Quantum Hall Effects at Finite Temperatures

TL;DR

This paper investigates how finite temperature affects the integer and fractional quantum Hall effects within the composite fermion model, revealing loss of universality and quantization at non-zero temperatures, while aligning with experimental observations.

Contribution

It provides a detailed analysis of finite temperature effects on quantum Hall states using the composite fermion model, highlighting the need for refinement in microscopic property descriptions.

Findings

Universality and quantization are lost at finite temperatures.

The model aligns with bulk FQHE results but needs refinement for microscopic details.

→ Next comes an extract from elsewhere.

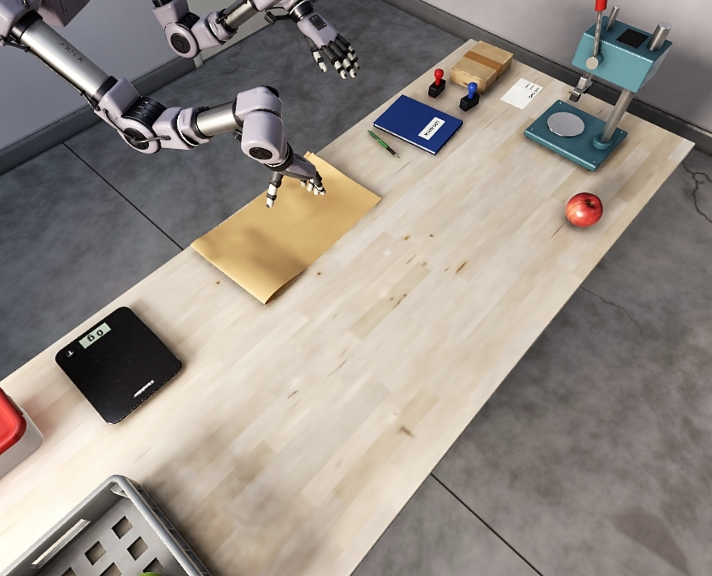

Threshold temperatures for observing FQHE states are qualitatively explained.

Abstract

We study the finite temperature (FT) effects on integer quantum Hall effect (IQHE) and fractional quantum Hall effect (FQHE) as predicted by the composite fermion model. We find that at $T\neq 0$, universality is lost, as is quantization because of a new scale $T_0=\pi\rho /m^\ast p$. We find that this loss is not inconsistent with the experimentally observed accuracies. While the model seems to work very well for IQHE, it agrees with the bulk results of FQHE but is shown to require refinement in its account of microscopic properties such as the effective mass. Our analysis also gives a qualitative account of the threshold temperatures at which the FQHE states are seen experimentally. Finally, we extract model independent features of quantum Hall effect at FT, common to all Chern-Simons theories that employ mean field ansatz.